A historic Barbados estate with a 300-year-old villa and 11 acres overlooking the Caribbean Sea is now for sale with a guide price of $22.5 million.
The seller is Kit Braden, chairman of the U.K. branch of French beauty empire L’Occitane Group, whose family has spent every winter for the last 13 years at the island property, known as Fustic Estate.
“It’s very much a family house,” Braden said. “We love having a lot of people there. It’s a collection point to keep everyone together.”
The main villa dates to 1712, though it’s been reimagined and expanded substantially over the years.
It spans 13,000 square feet and features seven en suite bedrooms across three wings, as well as expansive verandas, stone courtyards and rows of louvered doors in gay Caribbean pastels.
In the 1970s, when the home was owned by Charles Graves—brother of British poet Robert Graves—it was reimagined by stage designer Oliver Messel, one of the foremost theater designers of the last century. Messel expanded the home, added a lagoon pool with a natural waterfall and other theatrical features, according to Braden.
“The whole place is a little bit magical,” he said.

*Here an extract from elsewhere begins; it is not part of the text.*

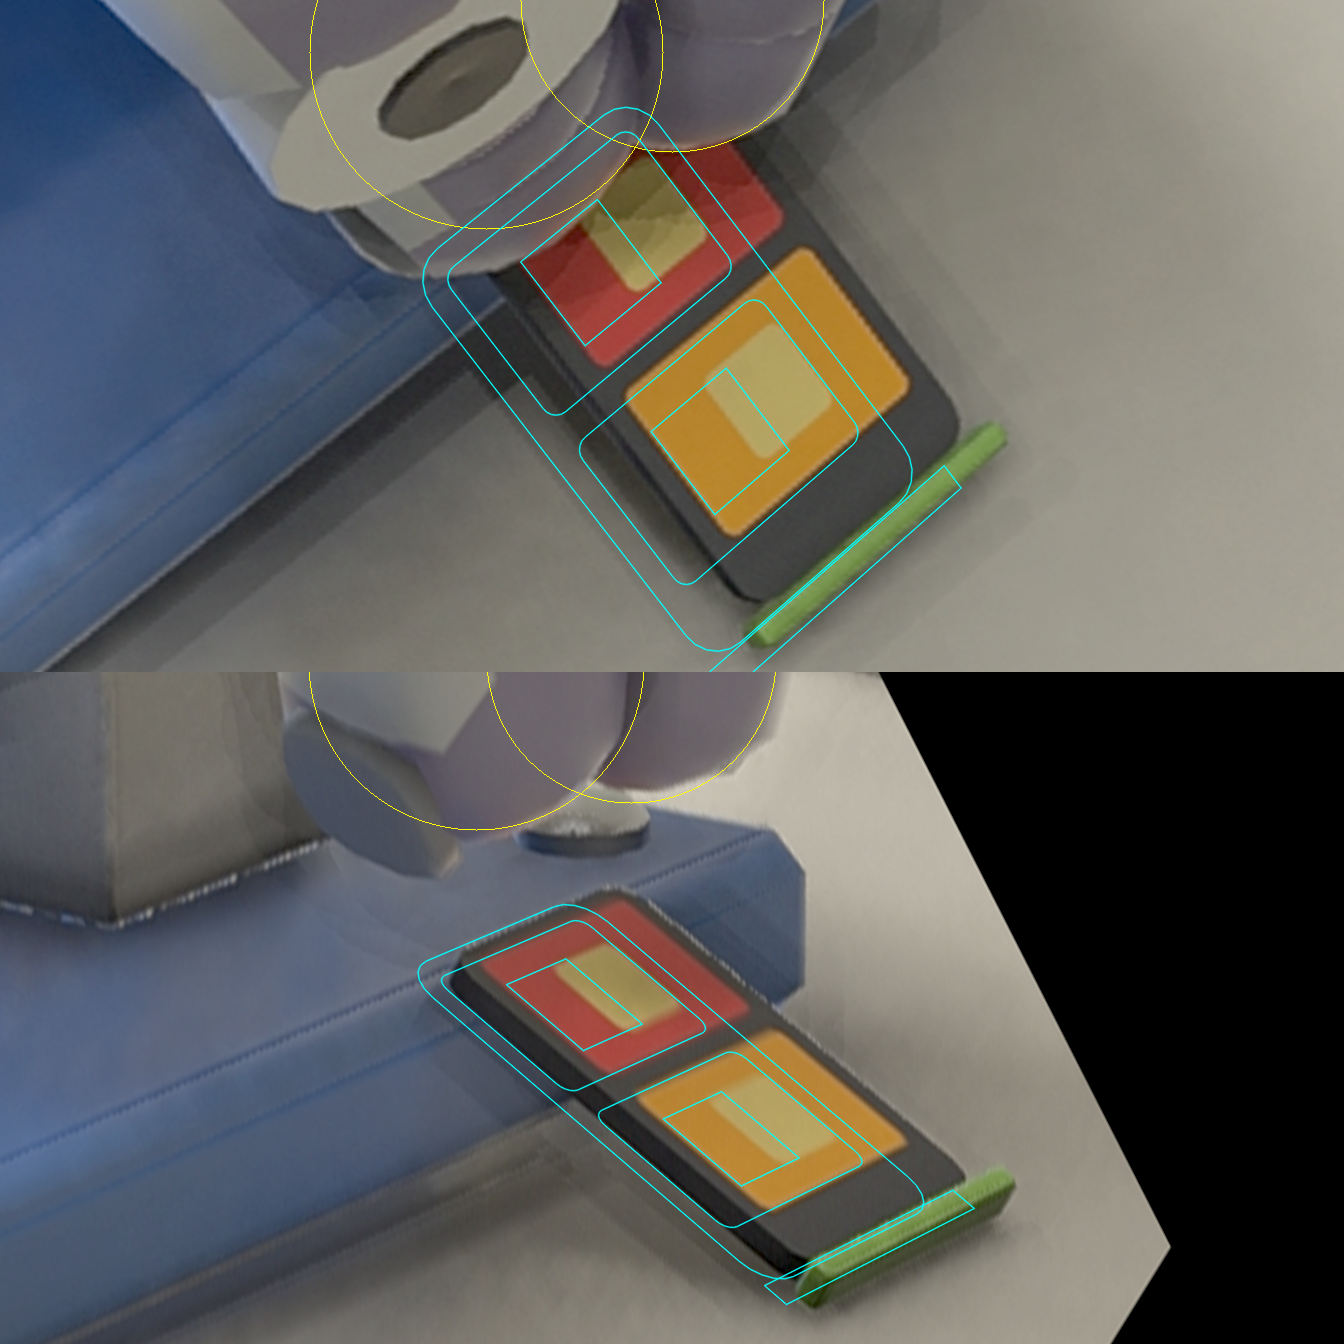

The home sits about 350 feet above the water, and surrounded by lush gardens that slope towards the water.
“We look down through our garden—which is about 12 acres of tropical gardens and palm trees and wonderful old mahogany trees—onto the Caribbean,” Braden said.
He and his wife first saw the property on New Year’s Eve 2013, during a quick trip from where they were staying in Grenada.
The couple spent an hour walking the perimeter, some of it still untouched jungle, in the pouring rain.
“By the time we got back, I had fallen in love with it,” Braden said.
His wife, however, wasn’t so sure. But in Braden’s telling, a second visit in sunnier weather with two of their children brought her around.
“She had to be talked into that it was a jolly good idea; now she absolutely loves it,” he said.
When they bought the property, the edge that runs along the waterfront was a jungle, so they cleared the ridge and transformed it into gardens.
They also bought an additional sea-level parcel with two beach cottages, giving the property direct access to the water and the town below via a five-minute walk.
The property also has a 15-person staff, a reflecting pond, an outdoor pavilion suitable for yoga and a commercial grade kitchen that can serve more than 100 guests, according to a brochure from Knight Frank, which posted the listing in March. They did not provide further comment.
For Braden, the property is special because of its natural beauty, its proximity to the town of Saint Lucy and its history—which dates way way back to when the island of Barbados was first formed via tectonic activity.
“It was basically tectonic plates that collided about a million years ago so the seabed is the top of the hill,” Braden said. “We’re on coral rock.”
As a result, Fustic Estate includes an extensive network of caves that were likely used by the Arawaks, a Venezuelan fishing tribe that followed the fish to these islands about a thousand years ago.
“If the fish were good they’d camp here,” Braden said. “There’s evidence that they stayed there in those caves, they lived there in good winters.”
Now it’s someone else’s turn to live on the land shared by Arawaks, the plantation owners of 1712, Charles Graves and the Braden brood.